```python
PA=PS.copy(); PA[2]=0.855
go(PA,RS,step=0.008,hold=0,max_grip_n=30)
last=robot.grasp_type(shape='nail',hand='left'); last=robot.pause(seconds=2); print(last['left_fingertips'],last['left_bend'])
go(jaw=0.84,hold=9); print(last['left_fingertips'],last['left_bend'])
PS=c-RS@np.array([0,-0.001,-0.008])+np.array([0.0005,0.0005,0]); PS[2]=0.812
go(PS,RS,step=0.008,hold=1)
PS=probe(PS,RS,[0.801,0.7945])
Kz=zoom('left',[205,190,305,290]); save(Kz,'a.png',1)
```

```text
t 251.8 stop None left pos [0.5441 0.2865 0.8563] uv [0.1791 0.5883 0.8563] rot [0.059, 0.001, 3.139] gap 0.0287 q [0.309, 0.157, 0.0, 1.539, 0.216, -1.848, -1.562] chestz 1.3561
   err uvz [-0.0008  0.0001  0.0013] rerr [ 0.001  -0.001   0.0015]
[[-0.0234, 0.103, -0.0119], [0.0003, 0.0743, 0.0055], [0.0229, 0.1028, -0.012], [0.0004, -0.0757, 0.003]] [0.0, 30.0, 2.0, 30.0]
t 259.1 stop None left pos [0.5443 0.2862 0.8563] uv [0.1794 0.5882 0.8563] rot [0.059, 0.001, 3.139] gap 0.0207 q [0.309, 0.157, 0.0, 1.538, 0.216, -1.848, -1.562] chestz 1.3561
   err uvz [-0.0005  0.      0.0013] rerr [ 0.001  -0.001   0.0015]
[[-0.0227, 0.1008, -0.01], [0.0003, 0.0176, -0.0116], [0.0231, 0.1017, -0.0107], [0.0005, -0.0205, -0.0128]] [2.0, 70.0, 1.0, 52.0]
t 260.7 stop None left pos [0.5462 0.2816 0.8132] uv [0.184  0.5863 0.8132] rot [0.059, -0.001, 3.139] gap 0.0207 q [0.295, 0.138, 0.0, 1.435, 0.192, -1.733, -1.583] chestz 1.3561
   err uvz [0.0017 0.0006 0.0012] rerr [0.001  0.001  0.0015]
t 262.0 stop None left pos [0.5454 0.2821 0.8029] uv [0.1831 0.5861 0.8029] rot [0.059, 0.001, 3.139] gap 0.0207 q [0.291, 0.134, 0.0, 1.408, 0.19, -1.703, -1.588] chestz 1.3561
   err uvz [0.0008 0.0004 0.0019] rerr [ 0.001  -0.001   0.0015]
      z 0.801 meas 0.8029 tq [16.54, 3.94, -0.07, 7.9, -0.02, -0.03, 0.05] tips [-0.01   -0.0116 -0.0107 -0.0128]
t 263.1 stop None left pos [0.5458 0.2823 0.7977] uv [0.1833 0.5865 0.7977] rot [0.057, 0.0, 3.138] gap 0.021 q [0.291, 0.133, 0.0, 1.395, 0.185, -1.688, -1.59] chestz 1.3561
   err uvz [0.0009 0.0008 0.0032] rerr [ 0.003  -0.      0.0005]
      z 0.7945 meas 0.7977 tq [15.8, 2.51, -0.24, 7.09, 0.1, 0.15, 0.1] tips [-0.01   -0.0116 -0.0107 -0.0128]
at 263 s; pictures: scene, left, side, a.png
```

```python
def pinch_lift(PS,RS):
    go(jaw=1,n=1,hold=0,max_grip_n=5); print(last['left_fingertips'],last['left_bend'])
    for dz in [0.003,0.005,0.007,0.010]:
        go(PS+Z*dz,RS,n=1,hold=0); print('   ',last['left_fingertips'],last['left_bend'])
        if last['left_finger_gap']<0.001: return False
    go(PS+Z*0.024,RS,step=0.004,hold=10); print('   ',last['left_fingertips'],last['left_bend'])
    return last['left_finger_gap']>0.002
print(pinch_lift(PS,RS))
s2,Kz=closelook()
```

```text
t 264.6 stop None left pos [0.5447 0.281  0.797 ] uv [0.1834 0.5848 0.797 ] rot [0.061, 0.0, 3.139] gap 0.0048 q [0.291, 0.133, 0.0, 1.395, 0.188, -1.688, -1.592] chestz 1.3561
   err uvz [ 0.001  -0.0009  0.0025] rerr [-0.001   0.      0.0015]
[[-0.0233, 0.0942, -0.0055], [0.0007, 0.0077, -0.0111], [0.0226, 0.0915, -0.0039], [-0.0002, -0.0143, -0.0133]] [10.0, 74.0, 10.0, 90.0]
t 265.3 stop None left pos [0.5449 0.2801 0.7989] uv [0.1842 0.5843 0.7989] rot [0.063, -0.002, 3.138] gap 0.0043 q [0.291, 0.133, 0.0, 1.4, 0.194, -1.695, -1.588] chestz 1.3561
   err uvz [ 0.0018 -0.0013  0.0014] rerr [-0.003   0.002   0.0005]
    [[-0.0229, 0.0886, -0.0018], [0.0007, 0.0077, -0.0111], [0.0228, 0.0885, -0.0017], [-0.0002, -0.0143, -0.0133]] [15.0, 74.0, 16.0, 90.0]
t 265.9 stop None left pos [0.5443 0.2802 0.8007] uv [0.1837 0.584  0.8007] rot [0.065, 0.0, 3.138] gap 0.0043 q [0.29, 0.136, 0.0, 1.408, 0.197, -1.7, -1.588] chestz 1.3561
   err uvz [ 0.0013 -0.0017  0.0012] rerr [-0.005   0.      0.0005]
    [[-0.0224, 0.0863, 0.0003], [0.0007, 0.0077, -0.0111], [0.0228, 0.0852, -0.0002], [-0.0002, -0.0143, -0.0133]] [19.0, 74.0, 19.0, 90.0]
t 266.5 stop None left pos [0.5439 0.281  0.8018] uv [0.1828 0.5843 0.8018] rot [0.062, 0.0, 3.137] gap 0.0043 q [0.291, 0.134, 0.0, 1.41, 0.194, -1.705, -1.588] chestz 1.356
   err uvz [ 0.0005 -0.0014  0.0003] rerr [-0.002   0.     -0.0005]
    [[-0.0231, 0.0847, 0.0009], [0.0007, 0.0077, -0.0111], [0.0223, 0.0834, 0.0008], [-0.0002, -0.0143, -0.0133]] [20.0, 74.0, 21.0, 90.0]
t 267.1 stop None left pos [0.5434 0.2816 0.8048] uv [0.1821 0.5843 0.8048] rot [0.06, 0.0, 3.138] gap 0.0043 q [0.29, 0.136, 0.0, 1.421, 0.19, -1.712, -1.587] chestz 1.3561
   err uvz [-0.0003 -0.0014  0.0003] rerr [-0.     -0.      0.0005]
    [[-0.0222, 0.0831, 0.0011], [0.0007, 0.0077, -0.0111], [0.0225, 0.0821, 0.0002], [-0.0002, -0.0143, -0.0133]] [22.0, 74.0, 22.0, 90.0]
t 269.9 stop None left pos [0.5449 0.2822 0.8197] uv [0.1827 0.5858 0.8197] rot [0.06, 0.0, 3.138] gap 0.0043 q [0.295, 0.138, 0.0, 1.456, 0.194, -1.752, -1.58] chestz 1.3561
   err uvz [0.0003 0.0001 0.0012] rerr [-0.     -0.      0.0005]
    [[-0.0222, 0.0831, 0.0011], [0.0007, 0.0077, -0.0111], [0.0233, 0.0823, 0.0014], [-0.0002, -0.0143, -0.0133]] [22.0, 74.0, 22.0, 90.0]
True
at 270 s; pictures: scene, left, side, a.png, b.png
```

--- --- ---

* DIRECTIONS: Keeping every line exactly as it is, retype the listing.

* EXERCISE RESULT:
```python
PA=PS.copy(); PA[2]=0.855
go(PA,RS,step=0.008,hold=0,max_grip_n=30)
last=robot.grasp_type(shape='nail',hand='left'); last=robot.pause(seconds=2); print(last['left_fingertips'],last['left_bend'])
go(jaw=0.84,hold=9); print(last['left_fingertips'],last['left_bend'])
PS=c-RS@np.array([0,-0.001,-0.008])+np.array([0.0005,0.0005,0]); PS[2]=0.812
go(PS,RS,step=0.008,hold=1)
PS=probe(PS,RS,[0.801,0.7945])
Kz=zoom('left',[205,190,305,290]); save(Kz,'a.png',1)
```

```text
t 251.8 stop None left pos [0.5441 0.2865 0.8563] uv [0.1791 0.5883 0.8563] rot [0.059, 0.001, 3.139] gap 0.0287 q [0.309, 0.157, 0.0, 1.539, 0.216, -1.848, -1.562] chestz 1.3561
   err uvz [-0.0008  0.0001  0.0013] rerr [ 0.001  -0.001   0.0015]
[[-0.0234, 0.103, -0.0119], [0.0003, 0.0743, 0.0055], [0.0229, 0.1028, -0.012], [0.0004, -0.0757, 0.003]] [0.0, 30.0, 2.0, 30.0]
t 259.1 stop None left pos [0.5443 0.2862 0.8563] uv [0.1794 0.5882 0.8563] rot [0.059, 0.001, 3.139] gap 0.0207 q [0.309, 0.157, 0.0, 1.538, 0.216, -1.848, -1.562] chestz 1.3561
   err uvz [-0.0005  0.      0.0013] rerr [ 0.001  -0.001   0.0015]
[[-0.0227, 0.1008, -0.01], [0.0003, 0.0176, -0.0116], [0.0231, 0.1017, -0.0107], [0.0005, -0.0205, -0.0128]] [2.0, 70.0, 1.0, 52.0]
t 260.7 stop None left pos [0.5462 0.2816 0.8132] uv [0.184  0.5863 0.8132] rot [0.059, -0.001, 3.139] gap 0.0207 q [0.295, 0.138, 0.0, 1.435, 0.192, -1.733, -1.583] chestz 1.3561
   err uvz [0.0017 0.0006 0.0012] rerr [0.001  0.001  0.0015]
t 262.0 stop None left pos [0.5454 0.2821 0.8029] uv [0.1831 0.5861 0.8029] rot [0.059, 0.001, 3.139] gap 0.0207 q [0.291, 0.134, 0.0, 1.408, 0.19, -1.703, -1.588] chestz 1.3561
   err uvz [0.0008 0.0004 0.0019] rerr [ 0.001  -0.001   0.0015]
      z 0.801 meas 0.8029 tq [16.54, 3.94, -0.07, 7.9, -0.02, -0.03, 0.05] tips [-0.01   -0.0116 -0.0107 -0.0128]
t 263.1 stop None left pos [0.5458 0.2823 0.7977] uv [0.1833 0.5865 0.7977] rot [0.057, 0.0, 3.138] gap 0.021 q [0.291, 0.133, 0.0, 1.395, 0.185, -1.688, -1.59] chestz 1.3561
   err uvz [0.0009 0.0008 0.0032] rerr [ 0.003  -0.      0.0005]
      z 0.7945 meas 0.7977 tq [15.8, 2.51, -0.24, 7.09, 0.1, 0.15, 0.1] tips [-0.01   -0.0116 -0.0107 -0.0128]
at 263 s; pictures: scene, left, side, a.png
```

```python
def pinch_lift(PS,RS):
    go(jaw=1,n=1,hold=0,max_grip_n=5); print(last['left_fingertips'],last['left_bend'])
    for dz in [0.003,0.005,0.007,0.010]:
        go(PS+Z*dz,RS,n=1,hold=0); print('   ',last['left_fingertips'],last['left_bend'])
        if last['left_finger_gap']<0.001: return False
    go(PS+Z*0.024,RS,step=0.004,hold=10); print('   ',last['left_fingertips'],last['left_bend'])
    return last['left_finger_gap']>0.002
print(pinch_lift(PS,RS))
s2,Kz=closelook()
```

```text
t 264.6 stop None left pos [0.5447 0.281  0.797 ] uv [0.1834 0.5848 0.797 ] rot [0.061, 0.0, 3.139] gap 0.0048 q [0.291, 0.133, 0.0, 1.395, 0.188, -1.688, -1.592] chestz 1.3561
   err uvz [ 0.001  -0.0009  0.0025] rerr [-0.001   0.      0.0015]
[[-0.0233, 0.0942, -0.0055], [0.0007, 0.0077, -0.0111], [0.0226, 0.0915, -0.0039], [-0.0002, -0.0143, -0.0133]] [10.0, 74.0, 10.0, 90.0]
t 265.3 stop None left pos [0.5449 0.2801 0.7989] uv [0.1842 0.5843 0.7989] rot [0.063, -0.002, 3.138] gap 0.0043 q [0.291, 0.133, 0.0, 1.4, 0.194, -1.695, -1.588] chestz 1.3561
   err uvz [ 0.0018 -0.0013  0.0014] rerr [-0.003   0.002   0.0005]
    [[-0.0229, 0.0886, -0.0018], [0.0007, 0.0077, -0.0111], [0.0228, 0.0885, -0.0017], [-0.0002, -0.0143, -0.0133]] [15.0, 74.0, 16.0, 90.0]
t 265.9 stop None left pos [0.5443 0.2802 0.8007] uv [0.1837 0.584  0.8007] rot [0.065, 0.0, 3.138] gap 0.0043 q [0.29, 0.136, 0.0, 1.408, 0.197, -1.7, -1.588] chestz 1.3561
   err uvz [ 0.0013 -0.0017  0.0012] rerr [-0.005   0.      0.0005]
    [[-0.0224, 0.0863, 0.0003], [0.0007, 0.0077, -0.0111], [0.0228, 0.0852, -0.0002], [-0.0002, -0.0143, -0.0133]] [19.0, 74.0, 19.0, 90.0]
t 266.5 stop None left pos [0.5439 0.281  0.8018] uv [0.1828 0.5843 0.8018] rot [0.062, 0.0, 3.137] gap 0.0043 q [0.291, 0.134, 0.0, 1.41, 0.194, -1.705, -1.588] chestz 1.356
   err uvz [ 0.0005 -0.0014  0.0003] rerr [-0.002   0.     -0.0005]
    [[-0.0231, 0.0847, 0.0009], [0.0007, 0.0077, -0.0111], [0.0223, 0.0834, 0.0008], [-0.0002, -0.0143, -0.0133]] [20.0, 74.0, 21.0, 90.0]
t 267.1 stop None left pos [0.5434 0.2816 0.8048] uv [0.1821 0.5843 0.8048] rot [0.06, 0.0, 3.138] gap 0.0043 q [0.29, 0.136, 0.0, 1.421, 0.19, -1.712, -1.587] chestz 1.3561
   err uvz [-0.0003 -0.0014  0.0003] rerr [-0.     -0.      0.0005]
    [[-0.0222, 0.0831, 0.0011], [0.0007, 0.0077, -0.0111], [0.0225, 0.0821, 0.0002], [-0.0002, -0.0143, -0.0133]] [22.0, 74.0, 22.0, 90.0]
t 269.9 stop None left pos [0.5449 0.2822 0.8197] uv [0.1827 0.5858 0.8197] rot [0.06, 0.0, 3.138] gap 0.0043 q [0.295, 0.138, 0.0, 1.456, 0.194, -1.752, -1.58] chestz 1.3561
   err uvz [0.0003 0.0001 0.0012] rerr [-0.     -0.      0.0005]
    [[-0.0222, 0.0831, 0.0011], [0.0007, 0.0077, -0.0111], [0.0233, 0.0823, 0.0014], [-0.0002, -0.0143, -0.0133]] [22.0, 74.0, 22.0, 90.0]
True
at 270 s; pictures: scene, left, side, a.png, b.png
```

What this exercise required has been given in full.